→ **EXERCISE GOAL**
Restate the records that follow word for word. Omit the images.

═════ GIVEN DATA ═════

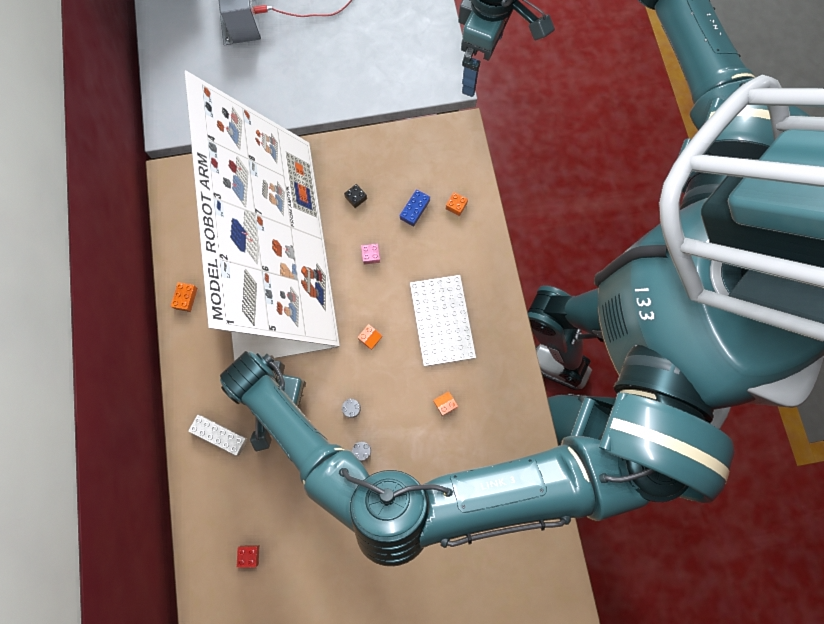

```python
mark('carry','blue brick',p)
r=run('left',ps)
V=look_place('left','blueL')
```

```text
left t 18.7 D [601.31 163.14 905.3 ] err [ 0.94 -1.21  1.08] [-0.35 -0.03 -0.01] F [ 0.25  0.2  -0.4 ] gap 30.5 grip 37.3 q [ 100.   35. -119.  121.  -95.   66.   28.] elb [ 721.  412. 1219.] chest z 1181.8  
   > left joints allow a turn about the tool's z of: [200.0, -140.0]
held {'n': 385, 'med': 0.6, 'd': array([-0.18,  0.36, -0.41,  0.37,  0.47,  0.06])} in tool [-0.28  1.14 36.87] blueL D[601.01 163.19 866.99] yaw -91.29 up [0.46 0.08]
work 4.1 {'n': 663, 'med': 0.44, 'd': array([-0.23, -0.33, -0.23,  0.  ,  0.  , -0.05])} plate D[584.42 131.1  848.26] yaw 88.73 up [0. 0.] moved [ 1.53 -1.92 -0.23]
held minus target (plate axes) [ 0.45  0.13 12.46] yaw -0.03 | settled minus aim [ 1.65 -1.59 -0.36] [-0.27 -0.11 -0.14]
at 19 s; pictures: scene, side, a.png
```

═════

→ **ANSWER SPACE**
```python
mark('carry','blue brick',p)
r=run('left',ps)
V=look_place('left','blueL')
```

```text
left t 18.7 D [601.31 163.14 905.3 ] err [ 0.94 -1.21  1.08] [-0.35 -0.03 -0.01] F [ 0.25  0.2  -0.4 ] gap 30.5 grip 37.3 q [ 100.   35. -119.  121.  -95.   66.   28.] elb [ 721.  412. 1219.] chest z 1181.8  
   > left joints allow a turn about the tool's z of: [200.0, -140.0]
held {'n': 385, 'med': 0.6, 'd': array([-0.18,  0.36, -0.41,  0.37,  0.47,  0.06])} in tool [-0.28  1.14 36.87] blueL D[601.01 163.19 866.99] yaw -91.29 up [0.46 0.08]
work 4.1 {'n': 663, 'med': 0.44, 'd': array([-0.23, -0.33, -0.23,  0.  ,  0.  , -0.05])} plate D[584.42 131.1  848.26] yaw 88.73 up [0. 0.] moved [ 1.53 -1.92 -0.23]
held minus target (plate axes) [ 0.45  0.13 12.46] yaw -0.03 | settled minus aim [ 1.65 -1.59 -0.36] [-0.27 -0.11 -0.14]
at 19 s; pictures: scene, side, a.png
```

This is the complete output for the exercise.